Putting a lot TPS report BS in the help desk is also a bad sign.
There ones that say help desk but you also do network, desktop, imaging, roll outs and other takes as well.
Is working at Burger King as a teenager a launchpad or a dead end? I guess it depends on your attitude, your ambition, and your ability to learn from experiences.
Any work dealing with customers will prepare you well for working in any kind of environment where you have to deal with people that are sometimes unreasonable or like to treat others like garbage. In other words, it prepares you to deal with real life. Help desk has the added bonus of being somewhat related to tech stuff, so if you combine it with some learning on your own time, maybe you can end up in a more technical role.
Most companies will tend to recruit from within, so if they see that you're highly technically competent and are good at dealing with people, you're likely to get moved up out of help desk if you make it known that your ultimate goal is, say, system administration (and God help you if it is). If you sit around talking shit about the idiot customers all day when you're not on the phone, you're probably not going anywhere except possibly the unemployment line.
In short, any job will give you what you're willing to get from it. Whether any particular job is a dead end or a door leading to bigger and better things is entirely up to the person doing the job.
On a personal note, I was in help desk for 6 months before being promoted to Unix admin. I got there because I saw a very clear need for improvement in the servers at the company (their Windows mail server was crashing constantly) and I presented a plan to improve things with a Unix-based design and showed I had the technical ability to pull it off. So, they gave me the opportunity, I got the job done, and they promoted me. If you have the drive, any position can be a springboard.
I work for one of the 5 largest independent software vendors in the world. We sell a help desk product, which accounts for the lionshare of revenue in that product category.
If you're starting off in the help desk, be aware that working in a help desk is part of a much larger ecosystem known as IT Service Management. If you're interested in furthering your career, explore as much information around the ITSM space as possible, especially as it relates to the IT Infrastructure Library (ITIL) process framework.

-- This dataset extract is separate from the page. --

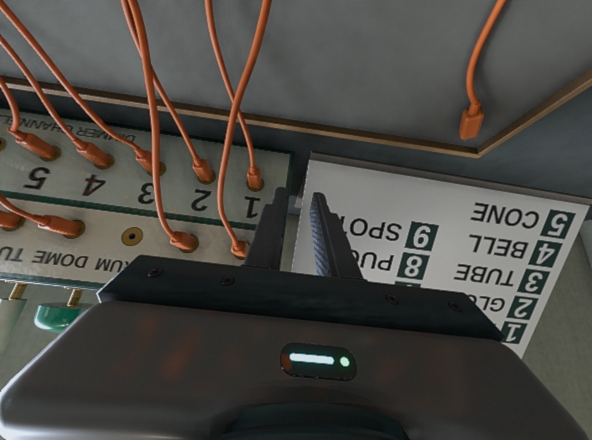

According to Gartner, of those publicly traded companies which have revenues in excess of $1 billion/yr, 90% of them either have implemented an ITIL process framework, are in the process of implementing one, or are strongly considering implementing one. ITSM is a huge marketplace, with tons of opportunity, and few active practitioners who are both experienced and forward thinking. It's a perfect place to write your own ticket and have a strong future in IT, as well as work with multi-national companies in shaping how they manage IT.

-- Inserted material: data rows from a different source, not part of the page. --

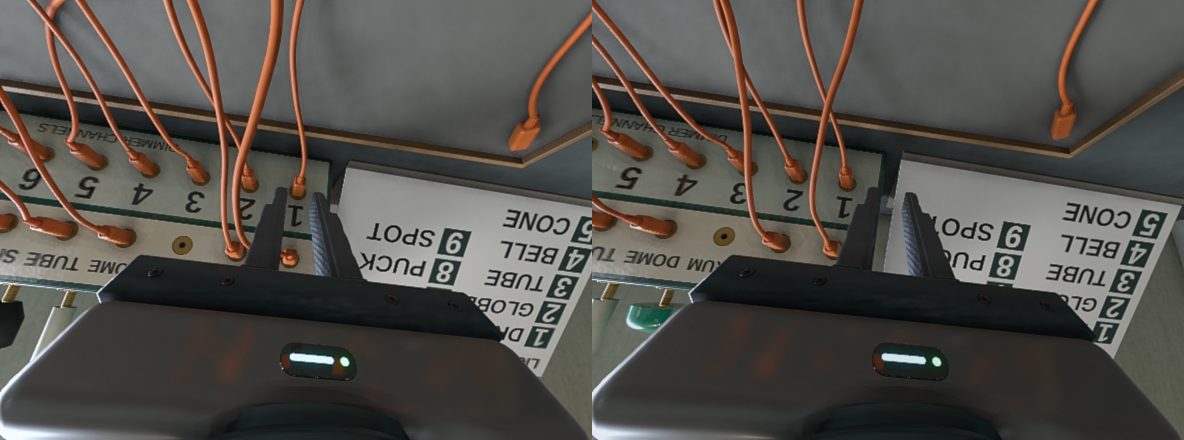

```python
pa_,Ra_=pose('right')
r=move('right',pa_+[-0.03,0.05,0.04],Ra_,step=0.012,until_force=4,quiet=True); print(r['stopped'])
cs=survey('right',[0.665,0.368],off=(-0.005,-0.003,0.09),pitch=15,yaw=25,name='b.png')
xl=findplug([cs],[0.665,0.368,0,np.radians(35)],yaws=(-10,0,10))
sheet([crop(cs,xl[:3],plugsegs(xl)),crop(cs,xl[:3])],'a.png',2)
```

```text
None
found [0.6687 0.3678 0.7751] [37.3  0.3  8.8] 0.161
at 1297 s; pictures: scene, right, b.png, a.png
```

Recognizing the help desk's (or Service Desk) place in this ecosystem will help you parlay your position into having a role in shaping how IT organizations define, build, launch, operate and improve IT Services back to their customers.
Service Desk forms a critical part of an IT organization, where Incidents, Problems and Changes are managed and communicated. Known how Change interacts with Release and Configuration Management. Know how these in turn work in tandem with Capacity, Availability, Service Level Management, etc.

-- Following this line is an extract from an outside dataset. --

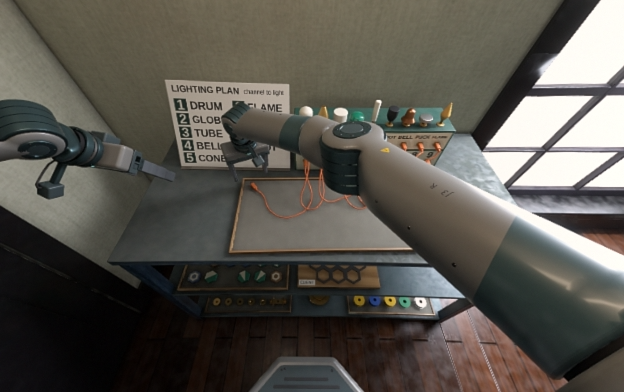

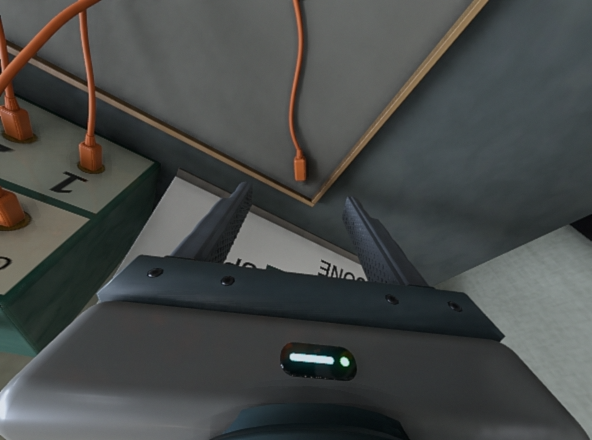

ITSM professionals are in demand. I'm currently hiring 4 ITSM professionals, whose salaries are in the $125k - $150k range. Many of the individuals currently working for me started off in help desk. It's all about your own personal initiative. If you see a help desk gig as a dead end, it will be. However, if you can see the larger picture, you can work your way up to a very rewarding and profitable career in IT Service Management.
I did a stint on the Compuserve/AOL help desk in college (in the 90s heydey of dial-up). I technically worked in the cancellations department, and my job was to "Save" accounts by convincing people not to cancel. I saved countless accounts by helping people quickly and easily fix common dial-up issues or re-install TCP/IP in Windows 95/98/Me. I was of course eventually fired for going "off-script" since there was no script for actually fixing a computer... even though I was successfully convincing people not to cancel the account that they couldn't even log onto. When I started the job there was no script. Once they handed out scripts it got pretty absurd and rather pointless to even take the call. The scripts were worded so that you were basically saying "I'm not going to cancel your account" in a way that sounded like you said "I just canceled your account." As long as the customer said "okay" you were supposed to keep the account active, hang up, and call it a save. I never did that, and had much more success anyway. During a good week I would save 300 accounts, snagging a $1 per acct bonus plus hourly wages (15 - 20 hours at MAYBE min. wage if I remember correctly). This was WAY more saves than anyone else in the office who didn't know the first thing about actually fixing a customer's problem. My call times were a bit longer than other employees, but my save rate was FAR higher. I earned enough to buy a car before getting fired, which was all I was there for anyhow. AOL basically didn't care about fixing problems, they just wanted you to convince the customer to put the account on "hold" so that next time they opened IE and it automagically dialed in, the customer would be charged for an account they thought they had closed.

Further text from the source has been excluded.